J. Michael Foxx, 1940-2020
Father, husband, entrepreneur, adventurer. Mike is remembered for his unwavering belief in people, love for his family and friends, passion for granite and mountain peaks, and of course his always-adventurous spirit.
The son of an Army Colonel, Mike’s childhood was spent finding adventures in Cincinnati, Germany, Washington, and California. While still getting his business degree, he began Foxx Maintenance in Orange County, among other small businesses.
He married LaVonne and together they had four children, never missing a chance to climb a rock or hike in the High Sierras and Rocky Mountains with family and friends. Mike loved to mentor others in the art of climbing, always with patience and encouraging words.
After the family moved to Ridgway in1986, he continued to follow his passion for small business and big rocks.

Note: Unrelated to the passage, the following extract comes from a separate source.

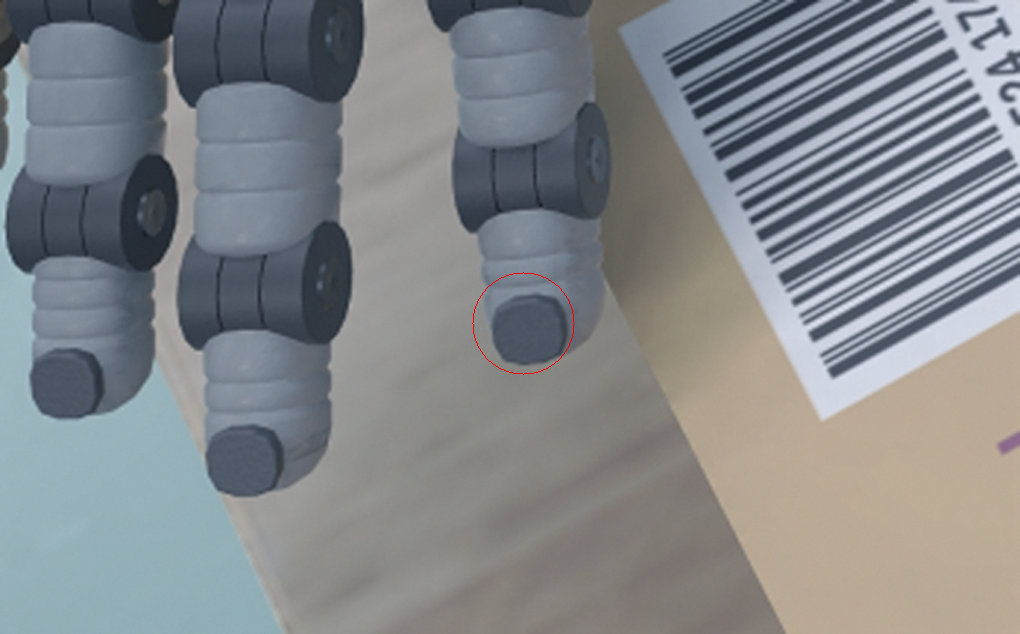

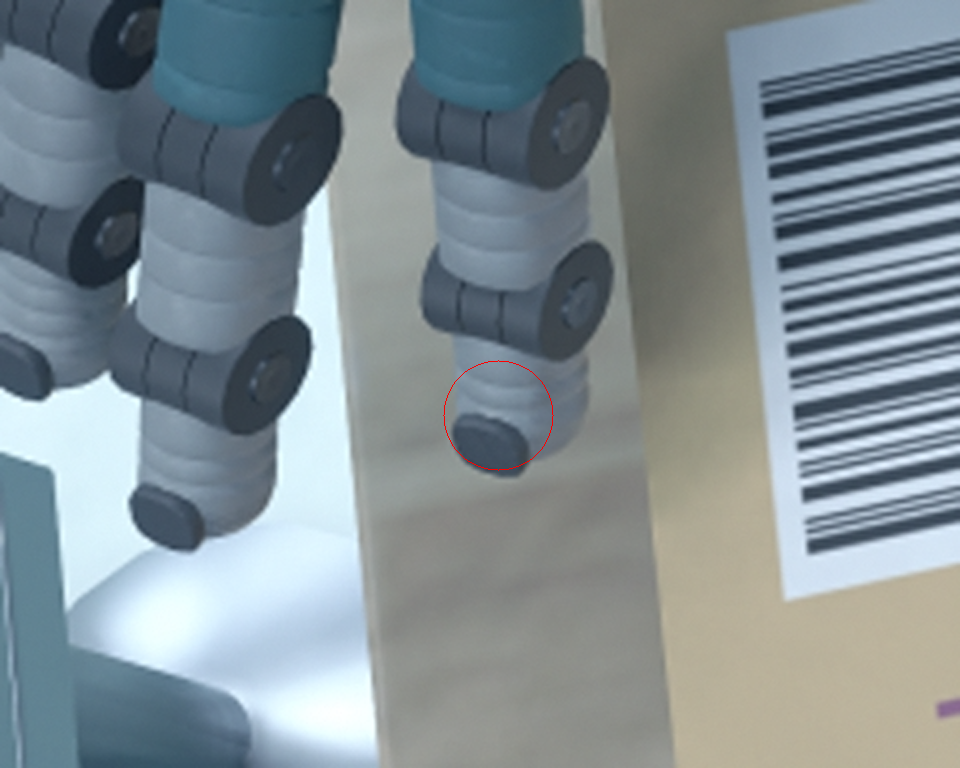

Utilizing his vast survival and mountaineering skills, he joined and became captain of the Ouray Mountain Rescue Team. His adventures with this team would become his story for years to come, even after his resignation due to injuries sustained while on one of the rescues. To the end, he spoke highly of the team, reminding us all that each one is vital to the other.
Mike moved to Durango where he continued to climb and hone his taste for local beers. Recent years brought with it more health challenges and a move back to California, but his love of people and stories of the mountains continued on.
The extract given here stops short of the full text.